Le couteau, réflexions suite à une tentative d'assassinat – Salman Rushdie (2024)
Rappelons les faits. En 1988, Salman Rushdie publie son quatrième roman, Les Versets sataniques. Et quelques mois seulement après la parution de l’ouvrage, l'ayatollah Khomeini publie une fatwa de mort contre Rushdie – qui appelle à son assassinat pur et dur – en mettant en cause son œuvre, ce qui a forcé l'auteur à entrer dans la clandestinité. Cela voulait dire garde du corps jour et nuit, et tout ce qui va avec, du moins jusqu’à son départ aux États-Unis. La menace est on ne peut plus sérieuse : en 1991, le traducteur du livre en japonais, Hitoshi Igarashi, est poignardé à mort. Dix jours plus tard, c’est le traducteur italien du roman qui est tué au bout d’un couteau. La tête de Rushdie est mise à prix, trois millions de dollars pour qui le tuera.
C’est 34 ans plus tard, le 12 août 2022, que le couteau de l’ayatollah trouve le corps de Salman Rushdie. Lors d’une conférence à Chautauqua, un jeune homme de 24 ans saute sur l’estrade et assène 15 coups de couteau sur l’homme de 75 ans. C’est ici que commence notre récit.
Mais contre toute attente, Salman Rushdie survit à l’attaque, même s’il y perd un œil. Une chance que le jeune homme ne sache pas tuer avec une arme blanche.
Rushdie a eu besoin de trois choses pour surmonter cet événement. Premièrement, le passage du temps, ensuite, une thérapie, et finalement, et ce qui nous intéresse ici : de l’écrire.

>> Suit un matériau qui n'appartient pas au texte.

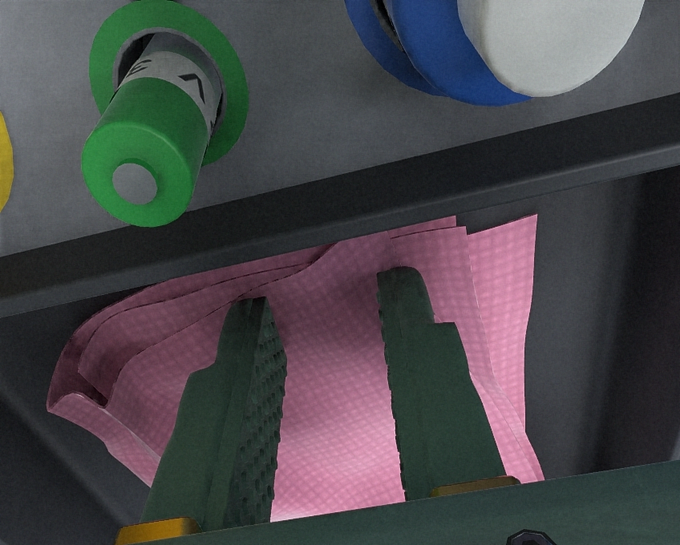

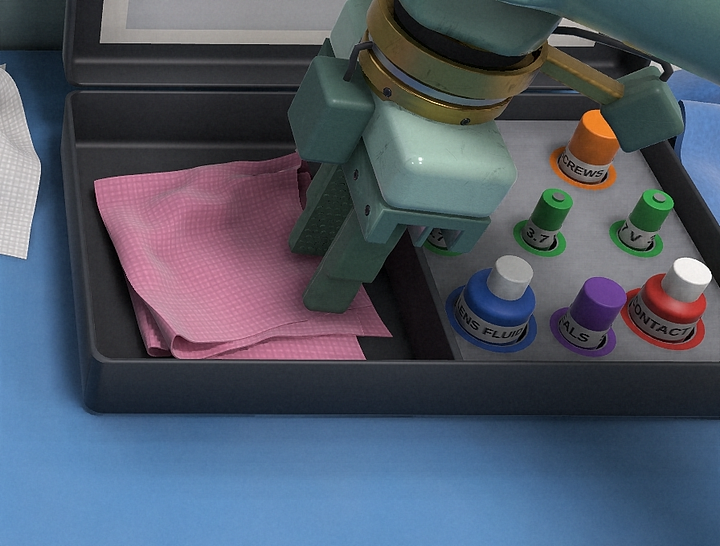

Ceci donne à ce livre une véritable vocation d’exutoire. Comme le dit Rushdie : « Tant que je n’aurai pas affronté l’attaque, je ne pourrai rien écrire d’autre. »
C’est avant tout une histoire de résilience. L’homme a vécu un véritable traumatisme et s’en retrouve fortement secoué. Pour vous donner une idée de l’ampleur des dégâts : après quelques semaines, il devait être équipé de petites poches quand il marchait pour récupérer tous les liquides qui émanaient des différentes parties de son corps. Son œil manquant lui réduit sa vue de moitié, il manque le verre quand il se sert de l’eau, doit tourner la tête complètement pour voir à droite. Mais il refuse de se laisser abattre : « Ce qui ne peut être soigné doit être supporté ».
C’est un livre très honnête sur ses souffrances, il nous parle de ses séjours interminables à l’hôpital, de ses accès de folie et de désespoir, du fait qu’il ne se reconnaît plus dans le miroir : « Est-ce là le personnage dont je suis désormais prisonnier, ce demi-étranger borgne aux cheveux en bataille ? »
Ce qui reste critiquable, c’est que c’est un livre écrit avec très peu de recul sur la situation. Les réflexions philosophiques ne sont pas poussées, le dialogue imaginaire qu’il écrit avec son assassin est un peu faible. On regrettera aussi la longueur des passages à l’hôpital, qui transforment parfois le roman en une sorte de journal médical. Je vous encourage à les sauter.
Mais il y a un message à garder qui me tient à cœur, c’est que selon Rushdie, le respect de la religion est devenu « peur de la religion ». Il argumente que les idées religieuses, comme toutes les idées, demeurent des idées ou des manières de voir les choses, et doivent être traitées en tant que telles. C’est-à-dire qu’elles méritent aussi la critique, la satire, et parfois, l’irrévérence. Sa position sur cette critique permise reste ferme : « Si vous redoutez les conséquences de ce que vous dites, vous n’êtes pas libre. »
Est-ce que le couteau est un grand livre ? Non. Est-ce que je suis content de l’avoir lu ? Oui, quand même. Car c’est un épisode marquant, symptomatique d’une époque où la liberté d’expression est mise à mal. Et quand on utilise le meurtre pour punir des prises de parole et des idées, on sait que la catastrophe n’est pas loin.